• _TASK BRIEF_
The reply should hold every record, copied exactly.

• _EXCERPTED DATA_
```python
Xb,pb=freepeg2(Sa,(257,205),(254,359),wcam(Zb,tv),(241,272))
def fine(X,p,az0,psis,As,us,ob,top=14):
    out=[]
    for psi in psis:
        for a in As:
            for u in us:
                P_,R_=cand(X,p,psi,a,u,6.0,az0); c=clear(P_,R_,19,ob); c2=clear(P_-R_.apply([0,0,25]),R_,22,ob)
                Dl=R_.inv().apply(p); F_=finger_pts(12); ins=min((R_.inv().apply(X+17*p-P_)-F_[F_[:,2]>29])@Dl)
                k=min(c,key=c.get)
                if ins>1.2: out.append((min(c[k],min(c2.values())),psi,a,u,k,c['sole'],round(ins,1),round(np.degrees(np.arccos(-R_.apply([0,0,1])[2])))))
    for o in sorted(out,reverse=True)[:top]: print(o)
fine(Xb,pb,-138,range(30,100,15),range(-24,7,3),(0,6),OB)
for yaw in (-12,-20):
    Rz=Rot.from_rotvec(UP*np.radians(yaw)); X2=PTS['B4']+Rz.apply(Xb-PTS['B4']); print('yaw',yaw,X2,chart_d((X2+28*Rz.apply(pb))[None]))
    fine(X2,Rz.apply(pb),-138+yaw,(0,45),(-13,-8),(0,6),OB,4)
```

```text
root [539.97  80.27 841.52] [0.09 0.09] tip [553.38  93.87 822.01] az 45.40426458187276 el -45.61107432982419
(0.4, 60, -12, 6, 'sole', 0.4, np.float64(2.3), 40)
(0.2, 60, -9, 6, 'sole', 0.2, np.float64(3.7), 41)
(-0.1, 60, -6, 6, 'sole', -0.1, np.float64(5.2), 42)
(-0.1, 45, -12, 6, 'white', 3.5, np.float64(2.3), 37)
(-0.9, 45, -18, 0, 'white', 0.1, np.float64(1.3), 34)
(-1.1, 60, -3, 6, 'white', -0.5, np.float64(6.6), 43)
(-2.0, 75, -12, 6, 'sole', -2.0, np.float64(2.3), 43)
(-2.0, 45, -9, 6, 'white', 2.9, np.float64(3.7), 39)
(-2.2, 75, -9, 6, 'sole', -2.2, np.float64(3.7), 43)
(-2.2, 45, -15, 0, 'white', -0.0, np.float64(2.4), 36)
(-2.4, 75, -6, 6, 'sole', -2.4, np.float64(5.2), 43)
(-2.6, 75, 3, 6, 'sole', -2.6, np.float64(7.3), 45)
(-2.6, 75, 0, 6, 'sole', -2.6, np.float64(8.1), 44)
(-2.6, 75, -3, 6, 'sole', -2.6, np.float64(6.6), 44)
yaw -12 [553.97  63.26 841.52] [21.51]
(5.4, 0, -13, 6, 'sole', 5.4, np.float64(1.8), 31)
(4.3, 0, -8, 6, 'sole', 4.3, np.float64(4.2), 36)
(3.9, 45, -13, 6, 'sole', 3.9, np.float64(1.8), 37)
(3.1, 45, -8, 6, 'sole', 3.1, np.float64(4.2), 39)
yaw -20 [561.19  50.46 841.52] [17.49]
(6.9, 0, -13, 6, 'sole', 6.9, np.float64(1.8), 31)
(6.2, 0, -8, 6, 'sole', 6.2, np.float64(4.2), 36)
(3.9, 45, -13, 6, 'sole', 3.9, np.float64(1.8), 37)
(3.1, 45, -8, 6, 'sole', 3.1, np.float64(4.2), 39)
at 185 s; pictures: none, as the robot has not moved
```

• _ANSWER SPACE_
```python
Xb,pb=freepeg2(Sa,(257,205),(254,359),wcam(Zb,tv),(241,272))
def fine(X,p,az0,psis,As,us,ob,top=14):
    out=[]
    for psi in psis:
        for a in As:
            for u in us:
                P_,R_=cand(X,p,psi,a,u,6.0,az0); c=clear(P_,R_,19,ob); c2=clear(P_-R_.apply([0,0,25]),R_,22,ob)
                Dl=R_.inv().apply(p); F_=finger_pts(12); ins=min((R_.inv().apply(X+17*p-P_)-F_[F_[:,2]>29])@Dl)
                k=min(c,key=c.get)
                if ins>1.2: out.append((min(c[k],min(c2.values())),psi,a,u,k,c['sole'],round(ins,1),round(np.degrees(np.arccos(-R_.apply([0,0,1])[2])))))
    for o in sorted(out,reverse=True)[:top]: print(o)
fine(Xb,pb,-138,range(30,100,15),range(-24,7,3),(0,6),OB)
for yaw in (-12,-20):
    Rz=Rot.from_rotvec(UP*np.radians(yaw)); X2=PTS['B4']+Rz.apply(Xb-PTS['B4']); print('yaw',yaw,X2,chart_d((X2+28*Rz.apply(pb))[None]))
    fine(X2,Rz.apply(pb),-138+yaw,(0,45),(-13,-8),(0,6),OB,4)
```

```text
root [539.97  80.27 841.52] [0.09 0.09] tip [553.38  93.87 822.01] az 45.40426458187276 el -45.61107432982419
(0.4, 60, -12, 6, 'sole', 0.4, np.float64(2.3), 40)
(0.2, 60, -9, 6, 'sole', 0.2, np.float64(3.7), 41)
(-0.1, 60, -6, 6, 'sole', -0.1, np.float64(5.2), 42)
(-0.1, 45, -12, 6, 'white', 3.5, np.float64(2.3), 37)
(-0.9, 45, -18, 0, 'white', 0.1, np.float64(1.3), 34)
(-1.1, 60, -3, 6, 'white', -0.5, np.float64(6.6), 43)
(-2.0, 75, -12, 6, 'sole', -2.0, np.float64(2.3), 43)
(-2.0, 45, -9, 6, 'white', 2.9, np.float64(3.7), 39)
(-2.2, 75, -9, 6, 'sole', -2.2, np.float64(3.7), 43)
(-2.2, 45, -15, 0, 'white', -0.0, np.float64(2.4), 36)
(-2.4, 75, -6, 6, 'sole', -2.4, np.float64(5.2), 43)
(-2.6, 75, 3, 6, 'sole', -2.6, np.float64(7.3), 45)
(-2.6, 75, 0, 6, 'sole', -2.6, np.float64(8.1), 44)
(-2.6, 75, -3, 6, 'sole', -2.6, np.float64(6.6), 44)
yaw -12 [553.97  63.26 841.52] [21.51]
(5.4, 0, -13, 6, 'sole', 5.4, np.float64(1.8), 31)
(4.3, 0, -8, 6, 'sole', 4.3, np.float64(4.2), 36)
(3.9, 45, -13, 6, 'sole', 3.9, np.float64(1.8), 37)
(3.1, 45, -8, 6, 'sole', 3.1, np.float64(4.2), 39)
yaw -20 [561.19  50.46 841.52] [17.49]
(6.9, 0, -13, 6, 'sole', 6.9, np.float64(1.8), 31)
(6.2, 0, -8, 6, 'sole', 6.2, np.float64(4.2), 36)
(3.9, 45, -13, 6, 'sole', 3.9, np.float64(1.8), 37)
(3.1, 45, -8, 6, 'sole', 3.1, np.float64(4.2), 39)
at 185 s; pictures: none, as the robot has not moved
```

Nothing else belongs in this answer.